Não viver em branca nuvem
Menino, escrevi poema que descrevia alguém que, de tão inerte, chegava para prestar contas ao Criador, e nada tinha a oferecer a não ser “o pedaço de chão que envelheceu sob seus pés”. Gente que nunca ousou, nada fez, não se doou a nada. Na juventude ouvi alguém às gargalhadas numa rodinha. Falavam de mim, que, diziam, estava sempre atrás de alguma causa para lutar. Não levei a mal. Tinha mesmo receios de me tornar o personagem do meu poema.
A disposição de fugir da inutilidade foi reforçada na escola pelo poema de Francisco Otaviano. “Quem passou pela vida em branca nuvem (…) Só passou pela vida, não viveu”. E pelo Eclesiastes. “Tudo quanto te vier à mão para fazer, faze-o, conforme as tuas forças, porque na sepultura, para onde vais, não há obra, projeto, conhecimento, nem sabedoria alguma”. Então, estive em empreitadas muitas.

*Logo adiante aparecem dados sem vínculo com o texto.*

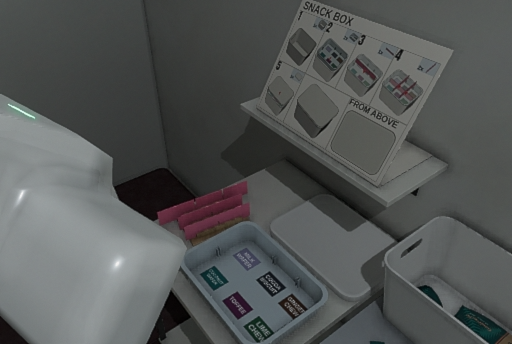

Subi favelas para evangelizar. E para politizar. Preguei a bêbados nas praças e a loucos, no sanatório. Falei a multidões em ginásios de cruzadas religiosas, e em ginásios de assembleias sindicais ou comícios políticos. Organizei panfletagens, colagens, greves e carreatas.
Sempre fui tímido. Mas um mestre, o hoje pastor Nilton de Souza, me ensinou atalhos para poder proclamar o que me ia ao coração. Com doze anos, aprendi a organizar ideias, classificá-las, priorizá-las, hierarquizá-las, até proferi-las. Continuo tímido. Mas quando mensagem há a entregar, sigo as lições do antigo mestre.E se dizer é uma missão, e proclamar é ato de nobreza, aprendi que mais forte que a palavra é o bom agir. Pode ser melhor causa carregar as sacolas de alguém, lavar sua cozinha, recolher seu lixo, transportá-lo ao médico.

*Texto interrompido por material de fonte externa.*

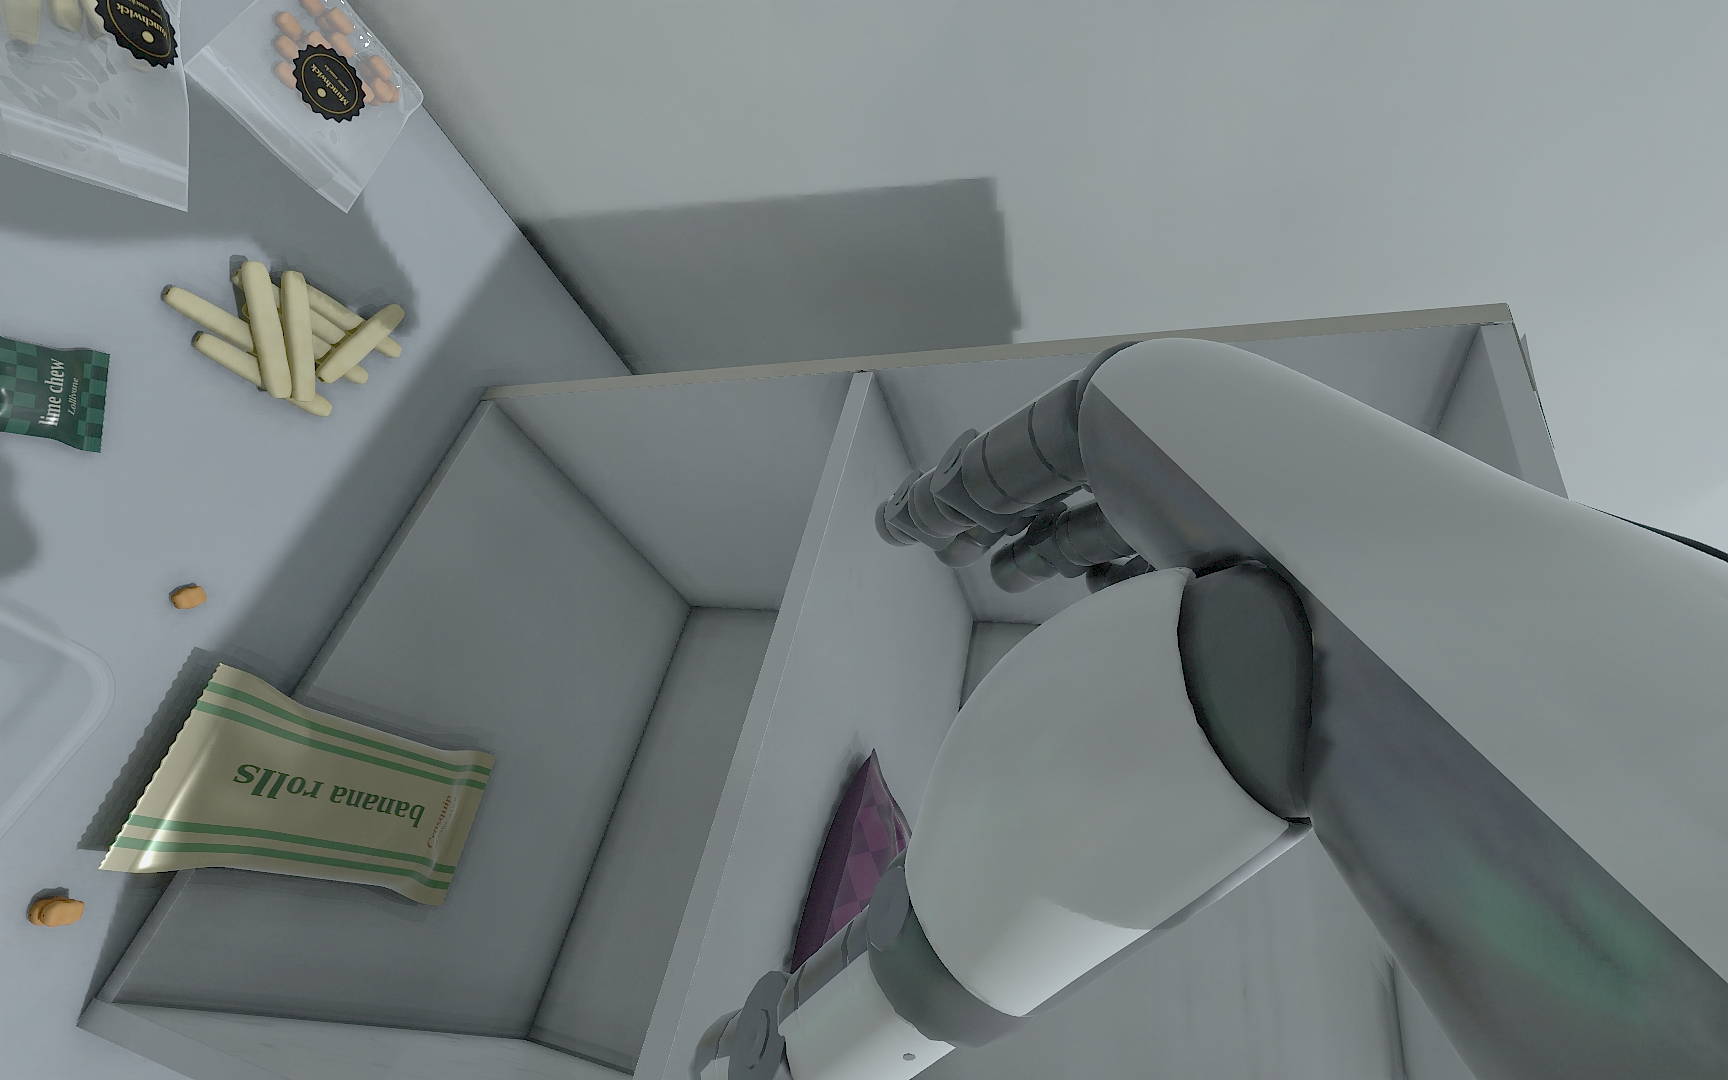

Dizendo assim, pode parecer que me enalteço. Não. Porque falho, erro, me canso, às vezes me omito. Sou normal. Como tantos, posso preferir uma tarde ao sofá assistindo inutilidades divertidas. Já me acovardei. Já me cansei. Já houve ocasiões de desistência de um sermão a minutos do horário marcado. Já me ausentei de reuniões importantes. É que às vezes o cansaço chega. Certa melancolia. Porque todo mundo que se doa, precisa se reabastecer.
Por isso é que, esclareço, não sou vocacionado a ministérios. Como prego o Evangelho, muitos me quiseram pastor. Não. Demanda desprendimentos que não possuo. Também me quiseram político hábil a direções partidárias, vereanças, essas coisas. Não. Também não caberiam em mim. E há quem me pretenda monocórdico. Mas não sou. Os que me conheceram militante político estranham o pregador, os que viram o evangelista olham de lado o militante. Não há razão para isso. As coisas se complementam.

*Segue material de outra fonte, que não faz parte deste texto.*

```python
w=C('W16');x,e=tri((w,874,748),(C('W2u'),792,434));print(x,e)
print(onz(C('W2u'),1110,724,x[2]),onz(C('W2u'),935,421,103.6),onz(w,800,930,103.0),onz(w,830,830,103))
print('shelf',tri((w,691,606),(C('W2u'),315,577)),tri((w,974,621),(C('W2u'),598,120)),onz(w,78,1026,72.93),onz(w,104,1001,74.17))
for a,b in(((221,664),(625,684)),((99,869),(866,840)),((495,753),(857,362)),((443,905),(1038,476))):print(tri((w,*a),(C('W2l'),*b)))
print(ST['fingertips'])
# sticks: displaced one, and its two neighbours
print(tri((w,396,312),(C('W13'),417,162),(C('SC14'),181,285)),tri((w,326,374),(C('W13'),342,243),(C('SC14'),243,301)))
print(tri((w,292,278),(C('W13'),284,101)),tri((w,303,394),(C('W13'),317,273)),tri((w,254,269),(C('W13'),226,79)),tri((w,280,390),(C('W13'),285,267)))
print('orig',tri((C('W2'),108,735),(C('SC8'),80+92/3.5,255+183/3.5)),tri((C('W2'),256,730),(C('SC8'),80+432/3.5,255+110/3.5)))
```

Certa vez um militante que me admirava me perguntou se eu acreditava que o socialismo viria em nossa geração. Respondi que não. E nem na seguinte. Ou na outra. Ele se revoltou. Não admitia que militante dedicado como eu “não acreditasse” na causa que, então, proclamava. Expliquei minha visão das coisas. É preciso transformar as estruturas, e aí entra a militância política. Mas é preciso transformar o coração do homem, se não é como meter porcos na sala, e aí entra a militância cristã. Acho que até hoje ele anda inconformado com a resposta. Mas é o que creio. Então, sigo, imperfeitamente, cheio de erros e falhas, deixando insatisfeitos ora os que querem só o militante ou pensador político, ora os que querem só o pregador do Evangelho. Um caminhante. Tropeço, caio, levanto. Tento não viver em branca nuvem.